Descartes

    Desmond Tutu On Descartes' Radical Individualism

    "Ubuntu is very difficult to render into a Western language.  It speaks of the very essence of being human....[If you have Ubuntu] then you are generous, you are hospitable, you are friendly and caring and compassionate.  You share what you have.  It is to say, 'My humanity is caught up, inextricably bound up, in yours.'  We belong in a bundle of life.  We say 'A person is a person through other persons.'  It is not, 'I think, therefore I am.'  It says rather: 'I am human because I belong. I participate, I share.'"
    Desmond Tutu, No Future Without Forgiveness, 31. (New York: Random House, 2000)

    Mersenne, Education, and Intellectual "Property"

    French cleric Marin Mersenne was the academic journal of his day.  I have heard it said that in the seventeenth century the saying was "If you want to tell Europe, tell Mersenne." 

    Hobbes mentions Mersenne several times in his verse autobiography - high praise for a Roman Catholic cleric from someone whose antipathy for the Roman church and its philosophy was both deep and wide.  But when Hobbes needed friends during his exile in France, Mersenne was glad to be one of those friends.  Mersenne was a friend to all who were engaged in research.  He was a living example of that idea of Justin Martyr's that Christians need not fear any books at all, since all the truth they contain belongs to the God who made and sustains it.

    He was a friend to Galileo, and he passed Galileo's research on the regular oscillation of pendula along to Huygens in Holland, since he knew Huygens was trying to invent a more regular way of keeping time, leading to the invention of the pendulum clock.  He corresponded with Pascal, Gassendi, and Descartes, and what he learned from one he shared with others who could use it.

    In his Carnage and Culture, Victor Davis Hanson claims that one of the reasons for technological flourishing in the west is that western cultures treat knowledge as property that can be sold in the marketplace.  I can't say whether Hanson's causal inference is correct, but his observation about intellectual "property" is acute.

    But alongside it we should add another observation, namely that universities have long been places where ideas are exchanged freely.  Yes, students pay tuition, but we also give free public lectures, allow free or inexpensive auditing, etc.  What is being sold in the university is not the information but the cost of maintaining a place of intentional colloquy and pedagogy.  We aren't selling ideas to students; we are allowing them to join us in the maintenance of a vital institution, and as members of that institution they participate in its life and share in its learning.

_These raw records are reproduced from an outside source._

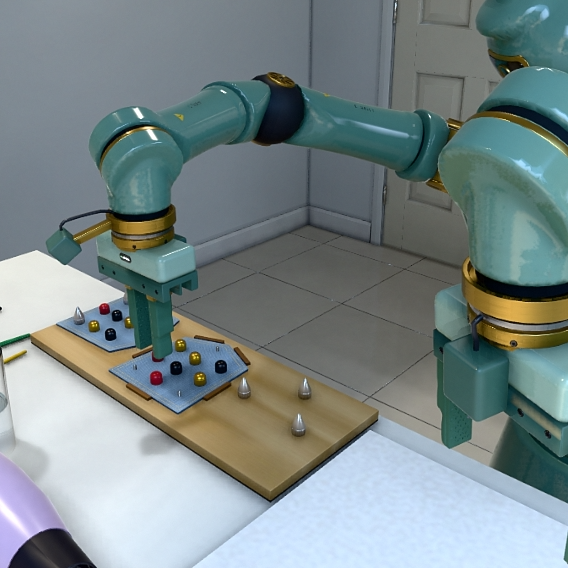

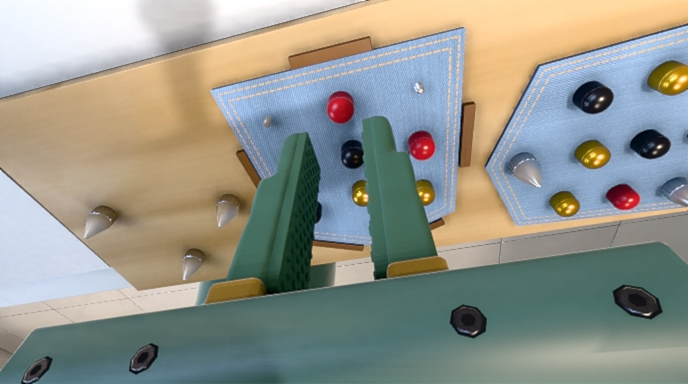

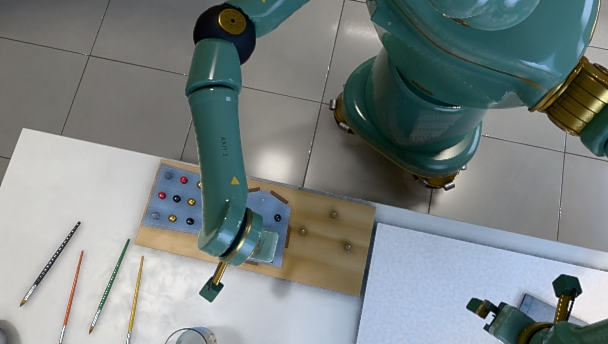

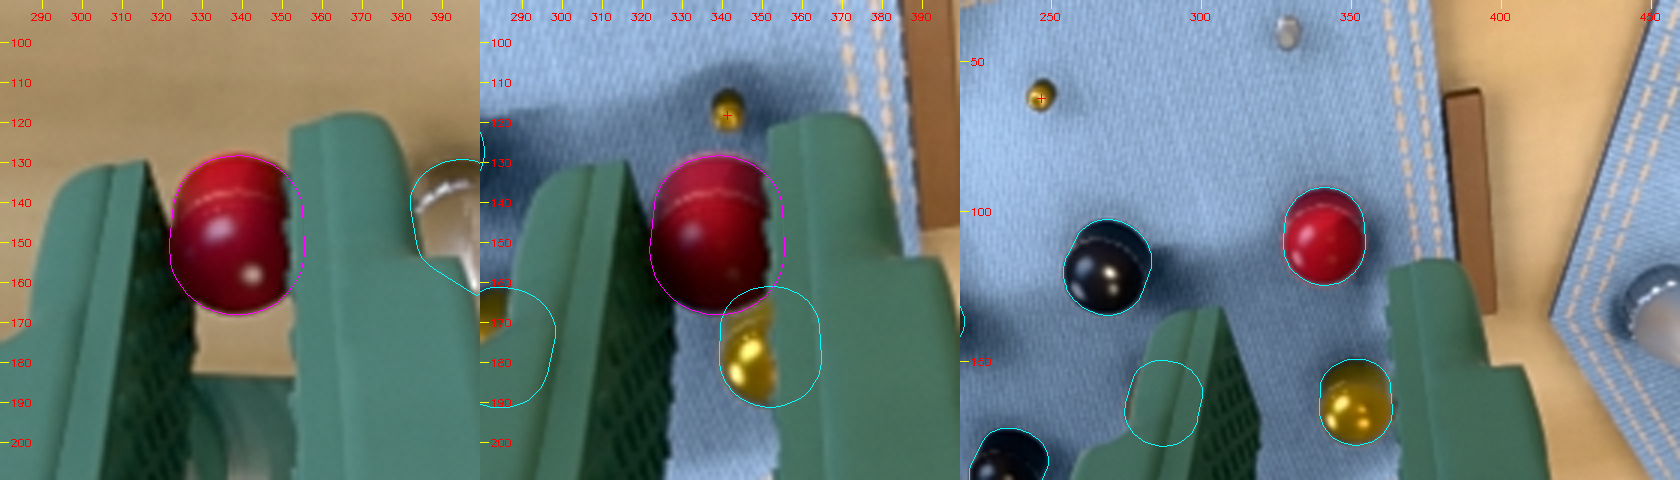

    Mersenne was not a merchant of ideas but their curator, a steward ushering them to the places they were most needed.  He was a gardener who made very few original contributions but who shared the best cultivars he could find with others in whose gardens they could flourish.  His approach to knowledge was like that of the church in its earliest years, where "no one claimed private ownership of any possessions, but everything they owned was held in common" and goods were "distributed to each as they had need."

    Mersenne's model is relevant to our contemporary conversations about the meaning and cost of an education, the value of universities, and the publication of scientific journals.  Some money will be needed to maintain these institutions, but we should resist reducing them to market-based enterprises, or valuing their contributions in terms of revenues.  There is also the shared work of curiosity, and of desiring to see our neighbors, and their ideas, flourish. 

    Proofs of God's Existence

    Every time we encounter a proof of God's existence or non-existence, we should use it as an opportunity to ask: why is this proof being offered?

    Too often I have seen Anselm's "ontological" argument abstracted from its context, as though the fact that his Proslogion begins with a prayer were inconsequential to the argument; or Descartes' proofs abstracted from his Meditations, as though it were not important that "God" serves an instrumental purpose for Descartes, allowing for the re-establishment of the world after he doubts its existence.

    Anselm already believes when he writes his argument.  He has arrived at his belief in some way other than argumentation, and there is no shame in that.  Most of us arrive at most of our beliefs in less-than-purely-rational ways, and as William James has argued, we have the right to do so. It looks to me like Anselm is writing not in order to defeat all atheism (though that may be one of his aims) but in order to see if his faith and his understanding can be in agreement with one another.

    Descartes might believe or he might not; I don't know how I could know.  God matters in his Meditations because God offers an "Archimedean point," a fulcrum on which to rest the lever of reason, allowing Descartes to lift the world anew from the ruins of doubt. Whether or not Descartes believes in God's existence, God is useful to Descartes.

    My point is that it is mistaken to assume that arguments about God - for or against God - are detached and detachable from other concerns, and when we neglect those concerns we might just be missing the most important aspect of those arguments, namely the human aspect.  When we argue about God, we are usually also arguing about something else.